Wigs have come a LONG way since the 70’s, haven’t they?!


My first wig experience lasted all of 1 day! I was 9 years old when my mother bought me my a wig from K-Mart. I’d wanted one so bad because I thought it would be the answer to my prayers.


I was positive as soon as I returned to school sporting my new do, there’d be no more teasing from kids in my 4th grade class anymore!


Kids don’t care or even understand that my baldness was a result of the intense chemotherapy I’d been receiving for over a year due to Leukemia. I was out for recess that first day I returned to school when two boys decided to snatch it from my head and play monkey in the middle with it.While listening to the laughs from all the kids on the playground, I desperately tried to get it back.It was only after a teacher stopped the game that it was returned to me but by that time, I’d already run inside, curled up into a ball sobbing in the coat room.


It will forever go down as one of the worst days of my life and still brings me tears even 40 something years later. Back then, it felt harder to survive that day than it was to survive the cancer. It forever changed the me I’d been before.

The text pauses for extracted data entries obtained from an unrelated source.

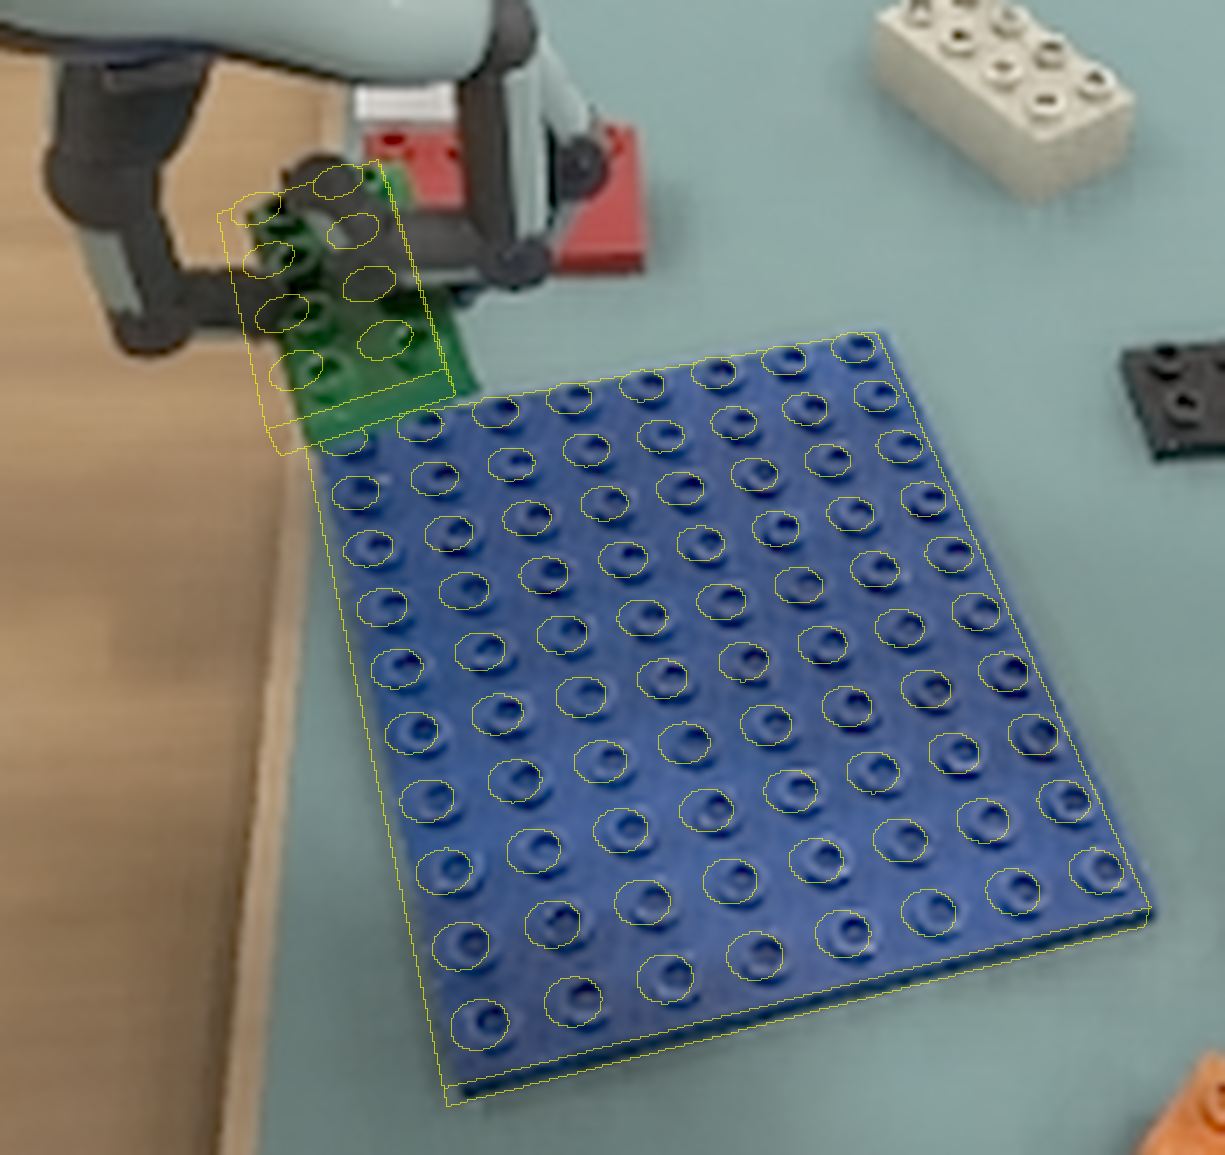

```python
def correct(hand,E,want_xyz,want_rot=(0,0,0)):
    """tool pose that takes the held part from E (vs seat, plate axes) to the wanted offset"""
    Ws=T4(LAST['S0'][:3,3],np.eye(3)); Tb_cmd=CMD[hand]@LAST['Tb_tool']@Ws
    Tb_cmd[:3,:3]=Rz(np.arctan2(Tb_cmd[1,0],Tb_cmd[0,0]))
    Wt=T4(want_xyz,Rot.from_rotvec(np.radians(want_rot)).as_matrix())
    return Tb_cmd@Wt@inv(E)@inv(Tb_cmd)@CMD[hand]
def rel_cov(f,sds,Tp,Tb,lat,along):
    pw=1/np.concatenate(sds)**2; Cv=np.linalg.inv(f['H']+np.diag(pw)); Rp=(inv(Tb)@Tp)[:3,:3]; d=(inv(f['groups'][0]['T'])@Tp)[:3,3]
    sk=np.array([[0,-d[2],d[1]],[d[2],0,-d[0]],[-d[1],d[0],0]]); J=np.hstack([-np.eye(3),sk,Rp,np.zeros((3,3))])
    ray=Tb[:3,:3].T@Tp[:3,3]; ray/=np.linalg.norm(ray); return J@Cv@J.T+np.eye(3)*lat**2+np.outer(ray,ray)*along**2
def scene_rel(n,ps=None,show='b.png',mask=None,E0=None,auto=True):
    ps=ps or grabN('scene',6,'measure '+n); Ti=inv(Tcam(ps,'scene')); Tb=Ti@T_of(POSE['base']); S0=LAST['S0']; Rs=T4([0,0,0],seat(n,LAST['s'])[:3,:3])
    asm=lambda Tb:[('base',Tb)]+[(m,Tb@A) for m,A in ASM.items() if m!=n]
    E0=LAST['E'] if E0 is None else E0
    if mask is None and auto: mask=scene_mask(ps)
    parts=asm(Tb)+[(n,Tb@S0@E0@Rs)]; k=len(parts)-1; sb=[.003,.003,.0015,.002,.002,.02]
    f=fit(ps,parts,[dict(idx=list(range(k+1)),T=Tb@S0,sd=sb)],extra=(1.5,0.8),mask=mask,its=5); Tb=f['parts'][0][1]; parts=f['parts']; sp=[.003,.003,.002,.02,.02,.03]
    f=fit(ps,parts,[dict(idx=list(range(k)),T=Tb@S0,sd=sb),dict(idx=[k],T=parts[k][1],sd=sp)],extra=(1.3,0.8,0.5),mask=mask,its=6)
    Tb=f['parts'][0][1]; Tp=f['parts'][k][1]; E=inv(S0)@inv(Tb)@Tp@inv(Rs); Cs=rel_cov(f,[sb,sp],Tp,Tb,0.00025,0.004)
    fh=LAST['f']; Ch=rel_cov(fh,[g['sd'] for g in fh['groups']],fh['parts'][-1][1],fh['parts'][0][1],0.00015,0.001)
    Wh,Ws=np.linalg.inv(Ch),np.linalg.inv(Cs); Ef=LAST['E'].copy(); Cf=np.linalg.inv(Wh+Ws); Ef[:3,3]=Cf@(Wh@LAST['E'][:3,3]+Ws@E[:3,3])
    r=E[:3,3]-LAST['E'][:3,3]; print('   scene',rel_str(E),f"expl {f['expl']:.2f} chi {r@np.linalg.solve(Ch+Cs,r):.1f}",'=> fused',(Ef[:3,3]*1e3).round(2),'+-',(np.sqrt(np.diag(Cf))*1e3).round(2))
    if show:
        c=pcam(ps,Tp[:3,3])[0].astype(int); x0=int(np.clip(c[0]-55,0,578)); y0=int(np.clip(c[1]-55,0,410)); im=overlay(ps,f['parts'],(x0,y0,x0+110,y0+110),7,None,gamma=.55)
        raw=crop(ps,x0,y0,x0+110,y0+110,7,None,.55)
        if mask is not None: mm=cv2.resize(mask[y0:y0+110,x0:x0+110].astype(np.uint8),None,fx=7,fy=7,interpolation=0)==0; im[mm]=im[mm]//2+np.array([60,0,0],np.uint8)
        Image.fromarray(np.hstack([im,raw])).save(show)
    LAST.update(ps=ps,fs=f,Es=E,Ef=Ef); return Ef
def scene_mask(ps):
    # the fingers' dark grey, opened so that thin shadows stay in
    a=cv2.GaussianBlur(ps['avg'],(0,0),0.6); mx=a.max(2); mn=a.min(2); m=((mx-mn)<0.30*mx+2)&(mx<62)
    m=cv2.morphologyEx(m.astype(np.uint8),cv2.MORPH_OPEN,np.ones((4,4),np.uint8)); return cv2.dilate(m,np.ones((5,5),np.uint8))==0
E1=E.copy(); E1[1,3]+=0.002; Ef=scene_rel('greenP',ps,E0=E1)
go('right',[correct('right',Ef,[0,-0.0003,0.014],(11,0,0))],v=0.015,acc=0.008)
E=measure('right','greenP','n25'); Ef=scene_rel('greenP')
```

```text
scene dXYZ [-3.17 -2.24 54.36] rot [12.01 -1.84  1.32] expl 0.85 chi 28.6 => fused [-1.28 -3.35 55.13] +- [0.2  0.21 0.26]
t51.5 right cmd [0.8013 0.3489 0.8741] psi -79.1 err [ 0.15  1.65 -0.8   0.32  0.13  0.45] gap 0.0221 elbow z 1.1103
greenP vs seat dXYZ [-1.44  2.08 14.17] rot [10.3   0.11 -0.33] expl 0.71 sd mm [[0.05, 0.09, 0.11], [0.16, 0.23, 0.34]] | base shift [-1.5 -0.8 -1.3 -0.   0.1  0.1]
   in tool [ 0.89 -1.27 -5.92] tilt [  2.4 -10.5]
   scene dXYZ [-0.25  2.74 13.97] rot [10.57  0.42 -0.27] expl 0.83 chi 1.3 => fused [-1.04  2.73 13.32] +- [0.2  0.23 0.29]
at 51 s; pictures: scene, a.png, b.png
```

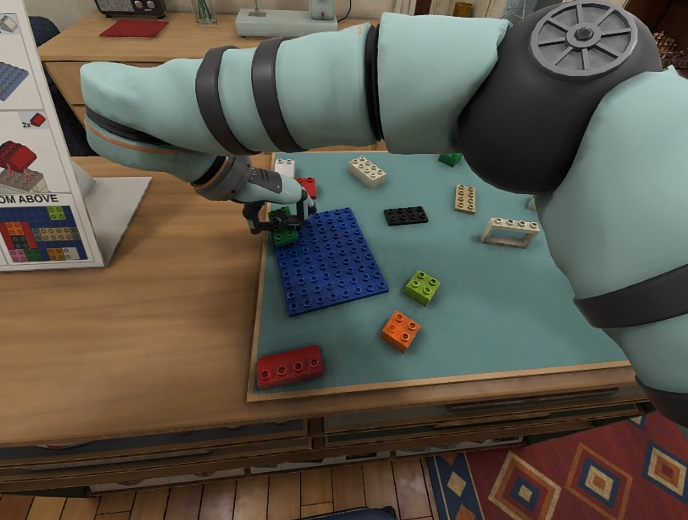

When my hair returned it was no longer blonde, no longer thick and pretty like it has been but I was grateful for its return. I’m grateful to have hair but I’m not particularly fond of it. It’s fine, thin and has always been a source of insecurity.


I have recently discovered and fell in love with wigs! I’m lucky enough that for me, it’s just for fun but so many women suffer from thinning hair or complete hair loss due to myriad of diseases including cancer and Alopeccia.


We women all face insecurities in one form or another.


Whether out out of necessity or fashion, the wearing of alternative hair is becoming more and more normalized and I am here for all of it!

1 Comment


wilsonptw
Jul 14, 2021

As your mother, remembering this heart-rending moment in your young life, I'm back there with you again, as if it had happened just yesterday. I'd like to be able to say that I felt that day "that kids were just being kids," but that was not at all how your Dad and I were feeling. We were pissed! You were already, as a young child, experiencing the pain and sickness of your disease, and the pain and sickness of its hopeful cure. Your Dad and I, and your two brothers, were so very afraid that we'd lose you and the idea of you having to suffer this indignity in front of your school mates was almost more than we coul…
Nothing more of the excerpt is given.